You think of going home as going to the place where you live now. Where you hang your hat so to speak. Really, home is where you felt the safest and most secure. For me it was that same little house I grew up in. I learned what a family was in that house and some of the worst things I can remember happened there. The same place I learned how to deal with those same aweful things. There were great things that happened there to. I brought my first baby home to that very house and learned to become the best person that I could. Many children from the neighborhood played in the yard. My parents "adopted" all the stray kids in our area. Parents all around us knew that if they weren't sure where their kids were to check our house first. The worlds greatest cookies were baked in that house and some of the worst things to eat(don't tell mom)also were made there.
Christmas was celebrated there for many years that were the richest and there were a few of the poorer variety to. We had many pets growing up and many of them were buried there. Heartbreaks and break ups happened there. My little brother and sister were created there. So many things inside of the walls we call a house.

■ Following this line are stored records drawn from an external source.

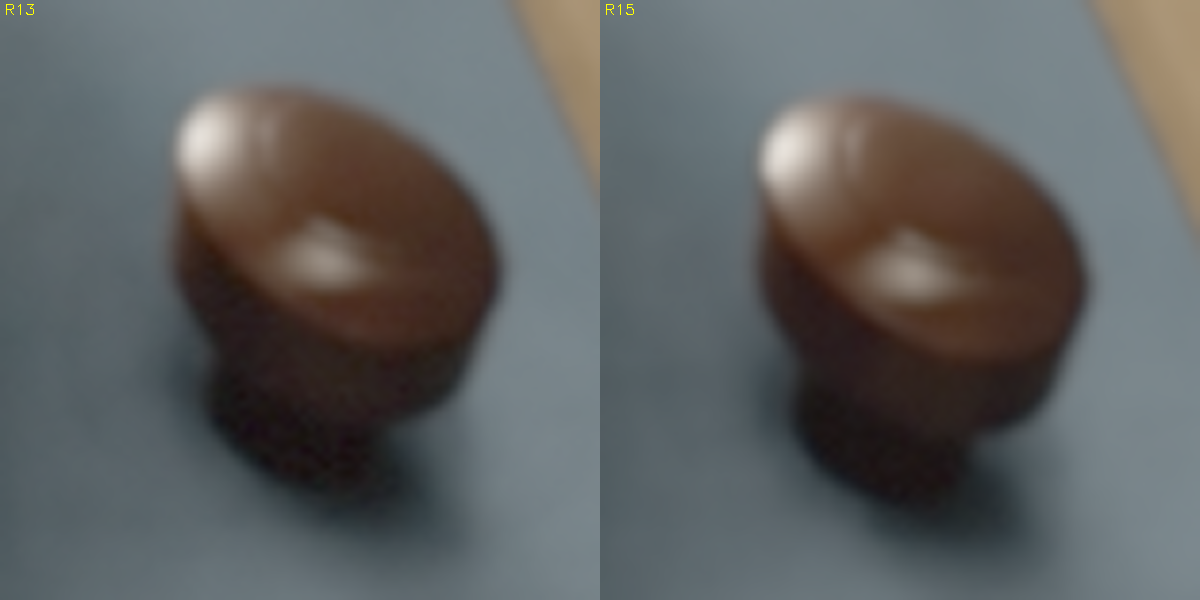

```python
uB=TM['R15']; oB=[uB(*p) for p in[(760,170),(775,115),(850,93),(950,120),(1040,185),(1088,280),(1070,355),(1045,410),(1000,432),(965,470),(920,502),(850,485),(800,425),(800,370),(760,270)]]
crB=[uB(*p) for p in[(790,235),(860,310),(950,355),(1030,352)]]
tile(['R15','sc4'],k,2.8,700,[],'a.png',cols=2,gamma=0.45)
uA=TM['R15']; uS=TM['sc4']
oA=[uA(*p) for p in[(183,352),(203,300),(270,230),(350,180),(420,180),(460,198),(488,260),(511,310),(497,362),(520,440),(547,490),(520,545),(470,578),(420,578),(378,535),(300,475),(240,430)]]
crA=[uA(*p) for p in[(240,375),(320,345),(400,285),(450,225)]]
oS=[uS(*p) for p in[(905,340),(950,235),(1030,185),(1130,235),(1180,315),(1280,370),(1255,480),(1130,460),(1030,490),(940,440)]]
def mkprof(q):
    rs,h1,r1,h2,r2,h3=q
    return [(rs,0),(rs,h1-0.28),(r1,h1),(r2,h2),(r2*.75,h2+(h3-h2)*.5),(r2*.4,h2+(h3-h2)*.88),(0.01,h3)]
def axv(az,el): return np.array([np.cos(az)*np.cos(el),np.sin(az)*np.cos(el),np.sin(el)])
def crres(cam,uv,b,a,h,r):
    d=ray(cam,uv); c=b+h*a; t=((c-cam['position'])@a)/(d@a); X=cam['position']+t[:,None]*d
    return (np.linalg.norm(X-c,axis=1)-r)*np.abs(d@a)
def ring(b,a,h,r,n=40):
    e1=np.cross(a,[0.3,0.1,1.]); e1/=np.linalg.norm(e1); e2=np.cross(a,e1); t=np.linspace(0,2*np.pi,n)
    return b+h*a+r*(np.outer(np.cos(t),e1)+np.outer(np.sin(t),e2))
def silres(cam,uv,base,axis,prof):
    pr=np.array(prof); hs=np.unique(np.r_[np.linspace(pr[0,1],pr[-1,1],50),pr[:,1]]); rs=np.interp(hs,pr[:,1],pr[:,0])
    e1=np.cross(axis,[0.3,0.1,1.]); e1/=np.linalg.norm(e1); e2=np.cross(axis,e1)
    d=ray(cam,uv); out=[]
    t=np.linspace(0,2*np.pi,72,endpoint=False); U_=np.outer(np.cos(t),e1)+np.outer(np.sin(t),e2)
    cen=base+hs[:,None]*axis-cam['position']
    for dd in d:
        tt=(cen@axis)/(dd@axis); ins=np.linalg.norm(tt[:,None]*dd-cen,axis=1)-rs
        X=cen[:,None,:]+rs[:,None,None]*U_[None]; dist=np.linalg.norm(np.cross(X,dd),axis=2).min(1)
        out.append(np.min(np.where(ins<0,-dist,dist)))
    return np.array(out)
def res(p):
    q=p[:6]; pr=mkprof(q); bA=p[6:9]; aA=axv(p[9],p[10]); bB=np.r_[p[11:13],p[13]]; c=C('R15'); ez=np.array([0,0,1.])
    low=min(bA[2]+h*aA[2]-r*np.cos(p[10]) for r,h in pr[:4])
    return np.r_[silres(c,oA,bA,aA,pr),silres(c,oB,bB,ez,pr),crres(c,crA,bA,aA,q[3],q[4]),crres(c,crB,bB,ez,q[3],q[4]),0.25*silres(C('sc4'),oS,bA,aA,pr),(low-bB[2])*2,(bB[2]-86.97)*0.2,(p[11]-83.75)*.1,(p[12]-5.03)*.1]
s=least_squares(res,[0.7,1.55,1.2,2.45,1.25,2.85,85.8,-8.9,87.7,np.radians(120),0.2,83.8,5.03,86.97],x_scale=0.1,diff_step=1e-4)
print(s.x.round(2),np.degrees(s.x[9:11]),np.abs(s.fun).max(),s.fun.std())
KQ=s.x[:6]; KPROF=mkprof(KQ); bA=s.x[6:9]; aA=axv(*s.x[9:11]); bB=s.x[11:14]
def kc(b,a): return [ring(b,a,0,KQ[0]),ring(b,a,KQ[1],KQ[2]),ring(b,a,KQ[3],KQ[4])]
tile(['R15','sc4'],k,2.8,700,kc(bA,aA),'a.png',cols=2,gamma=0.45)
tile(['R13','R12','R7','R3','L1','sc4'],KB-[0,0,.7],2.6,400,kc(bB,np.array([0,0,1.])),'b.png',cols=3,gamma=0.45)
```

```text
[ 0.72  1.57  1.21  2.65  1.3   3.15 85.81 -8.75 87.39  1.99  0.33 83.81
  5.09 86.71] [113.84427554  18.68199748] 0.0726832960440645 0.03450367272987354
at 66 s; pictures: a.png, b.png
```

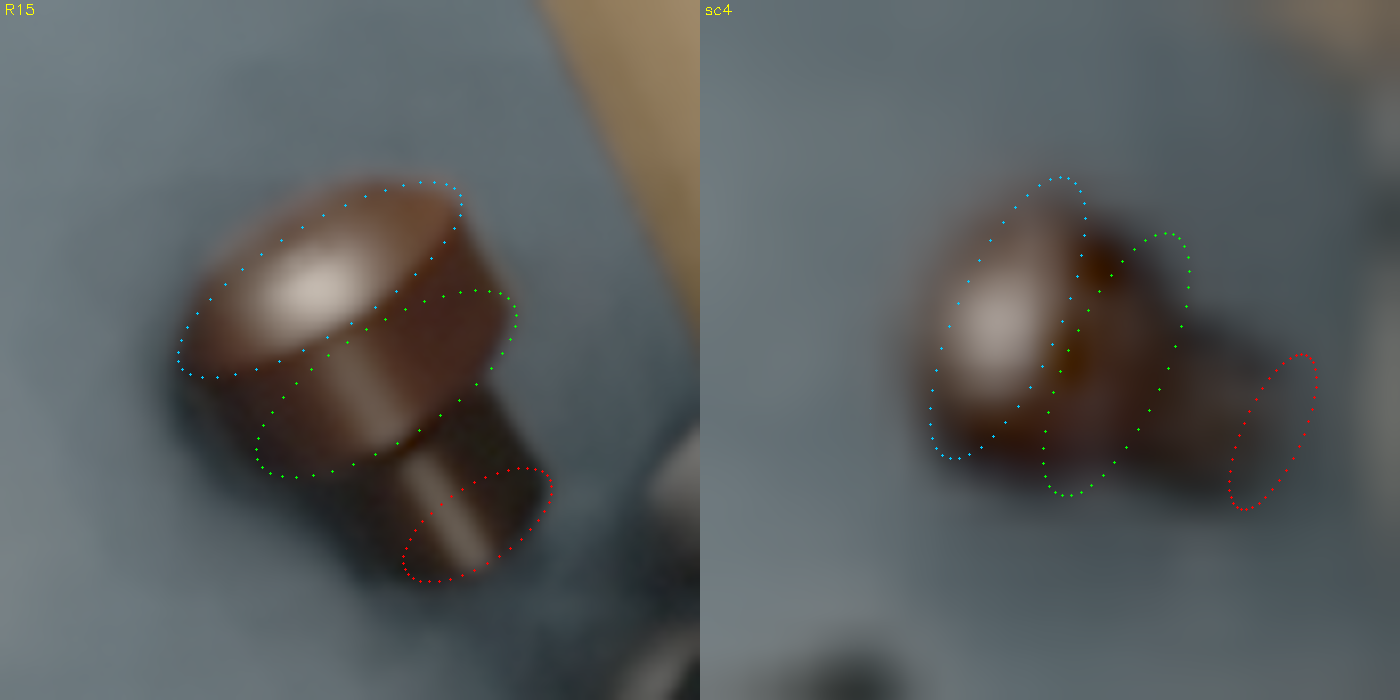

One of the worst was my mom's struggle with cancer, I took care of her in that house. My dad was at work and siblings of course had lives of there own and I was their piece of mind while mom was sick. When she passed away my dad retired from where he worked Who by the way, also happened to own the house. Then, shortly after, those people evicted my dad from the house and had it burnt to the ground and a big hill of dirt piled on top. It became nothing more than a burm to keep people off the stone quarry property.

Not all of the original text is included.